Uma antiga reclamação do consumidor doméstico torna-se mais recorrente em meses quentes e secos, quando o uso racional da água passa a ser estimulado de maneira especial: "até economizo, mas a fatura permanece inalterada". Baseada em decreto estadual, a franquia de 10 metros cúbicos (m³), cobrada atualmente pela Sanepar, deve ser alvo de discussão nos próximos meses em Curitiba, quando o município reavaliará o contrato de prestação do serviço, válido até 2031. A tarifa de água é só um dos itens do contrato, cuja revisão está prevista entre as metas do Plano Municipal de Saneamento, aprovado em dezembro.
Especialistas ouvidos pela reportagem têm opiniões divergentes sobre a tarifa mínima de água. Embora todos concordem que uma remuneração do sistema é necessária, há quem defenda outro modelo de cobrança, de modo a desonerar o consumidor que tem economizado no dia a dia. É o que pensa o engenheiro civil Carlos Mello Garcias, professor de Engenharia Ambiental da PUCPR, para quem os grandes consumidores precisam arcar com o custo. "Essa é uma cobrança técnica, para viabilizar a instalação da rede, mas nada impede que o modelo seja discutido. Acredito que a medição deveria ser real: se gasto um litro, pago um litro."
O engenheiro civil e economista Rodolpho Ramina concorda que a cobrança dos 10 m³ é justa à medida que cobre, mesmo que simbolicamente, o custo de infraestrutura do sistema. Ainda assim, ele argumenta que o formato é discutível. Para Ramina, uma forma de fazer isso seria criar uma tarifa progressiva. "O valor unitário poderia crescer à medida que o consumo aumenta. No caso de empresas que precisam de grandes quantidades, isso poderia ser flexibilizado", opina.
A professora de Engenharia Ambiental da USP Monica Ferreira do Amaral Porto discorda. Ela explica que a tarifa mínima é baseada em um estudo estatístico do consumo médio que leva em conta a tarifa social. Uma família de quatro pessoas, com baixo consumo, gastaria, em média, 300 litros por dia, o que resulta nos 10 m³ mensais. "A possibilidade de se gastar menos que isso por mês é muito pequena. Sem contar que esse valor cobrado pelos primeiros 10 m³ é muito menor que nas outras faixas de consumo."
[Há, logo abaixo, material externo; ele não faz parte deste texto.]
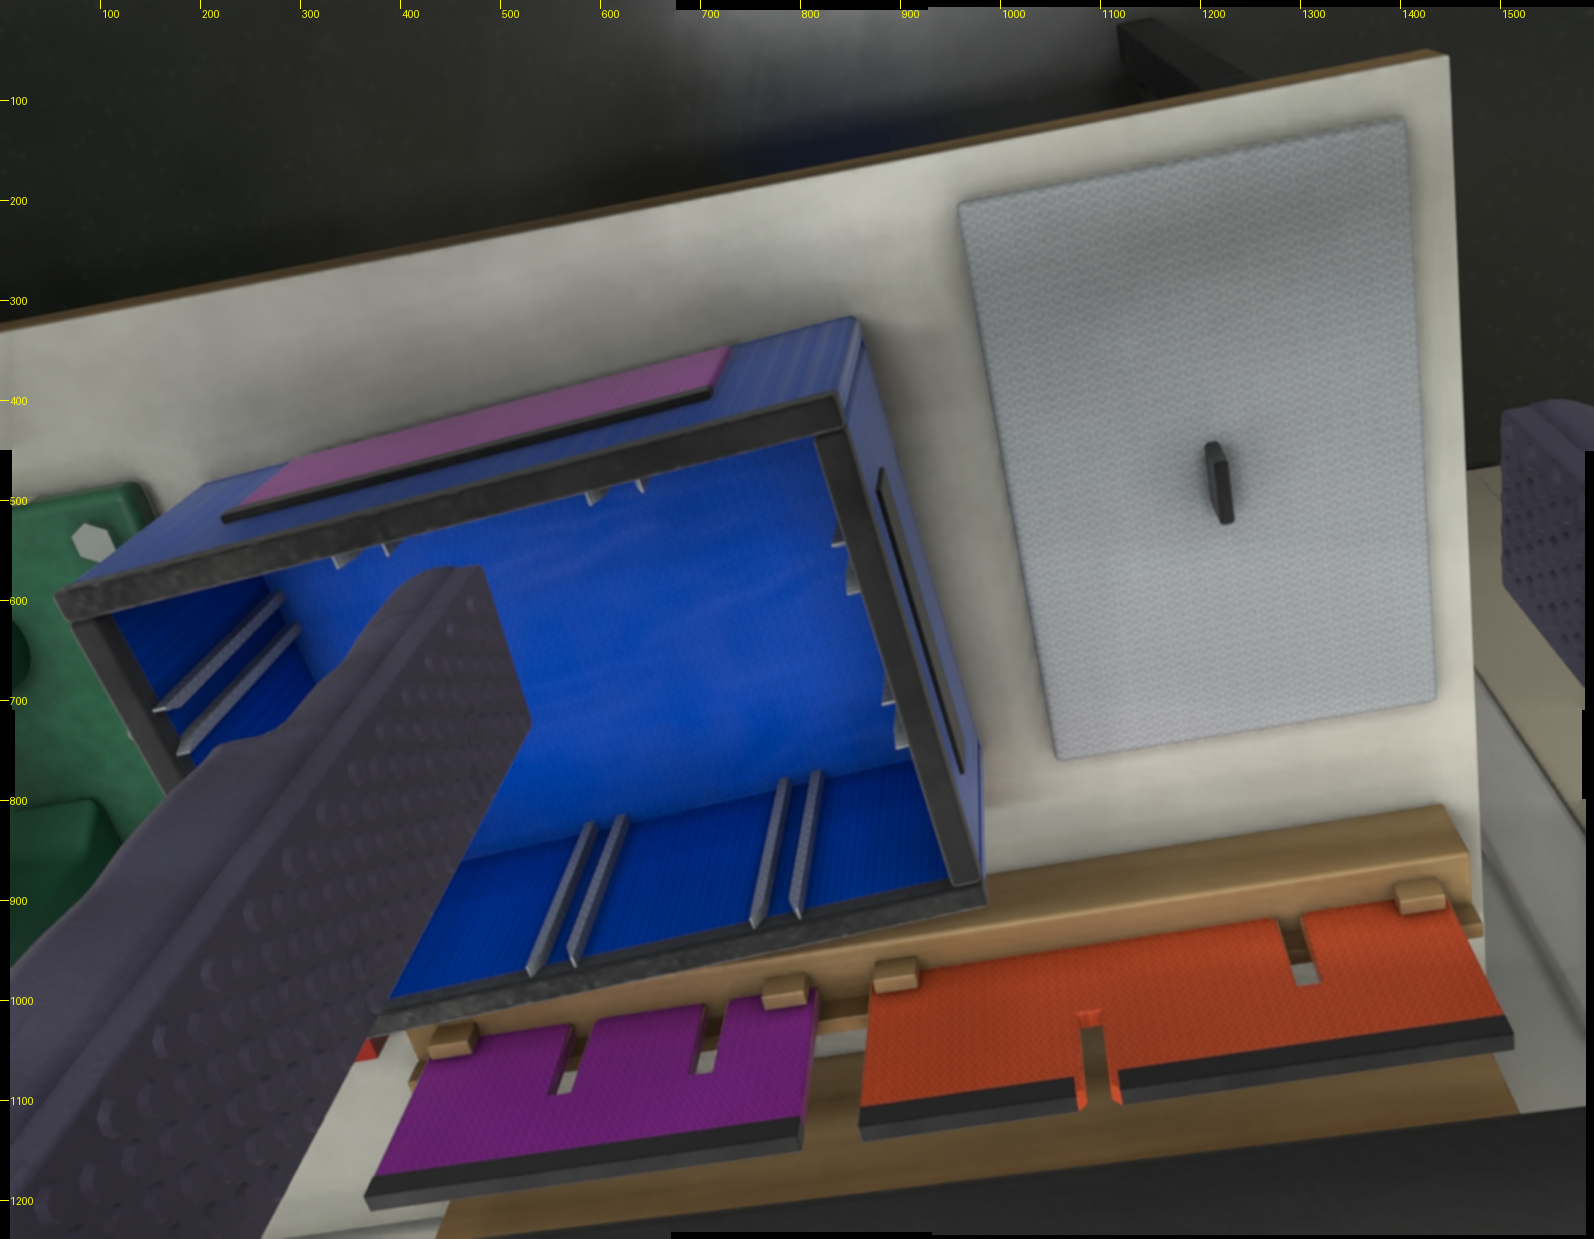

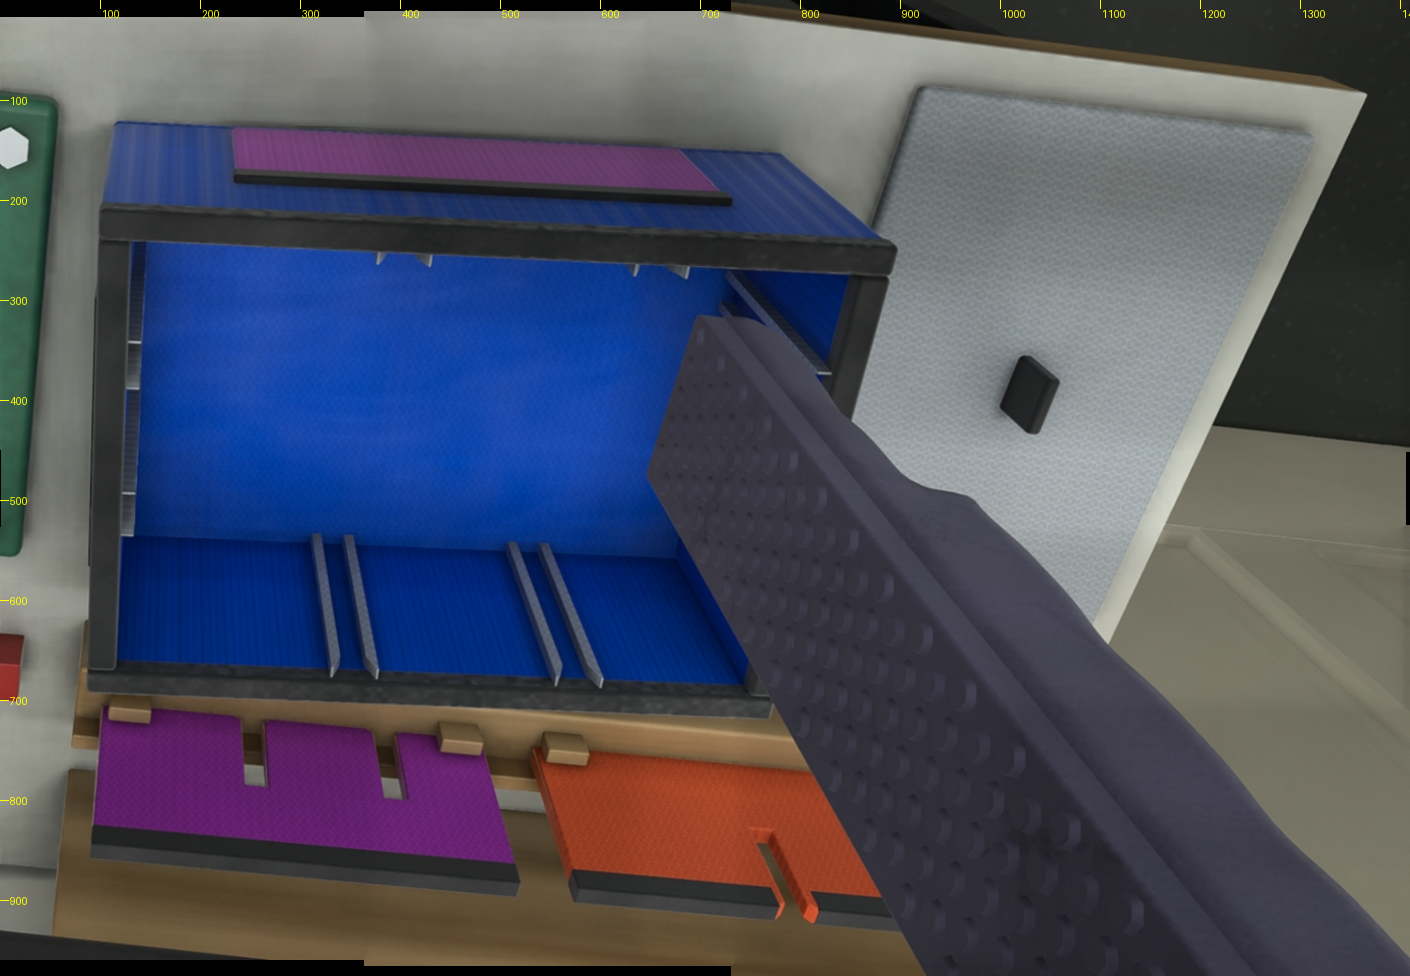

A especialista ressalta que o padrão normal das cidades brasileiras é que cada indivíduo de classe média consuma 250 litros de água por dia. Segundo Monica, é preciso que, ao olhar a fatura, o consumidor pense em termos de sociedade, não no individual.
Resposta
Em nota, a Sanepar disse que a tarifa que cobra leva em conta parâmetros de abastecimento e esgoto preconizados pela OMS e também considera a necessidade de se cobrir custos fixos para manter um serviço initerrupto.
Revisão
A diretora de recursos hídricos e saneamento da Secretaria Municipal do Meio Ambiente, Marlise Jorge, explica que o decreto estadual para formalizar uma comissão que discuta os itens do Plano Municipal de Saneamento deve sair nos próximos dois meses. A partir disso, o prazo para a revisão do contrato de concessão com a Sanepar é de dois meses. "Vamos sentar para conversar sobre vários assuntos. E a tarifa também entra nessa análise. Pode ser que saia uma nova metodologia de cálculo e mudanças na tarifa mínima, se a lei permitir. Pessoas da área jurídica vão analisar." A comissão será formada por poder público, sociedade civil e Sanepar.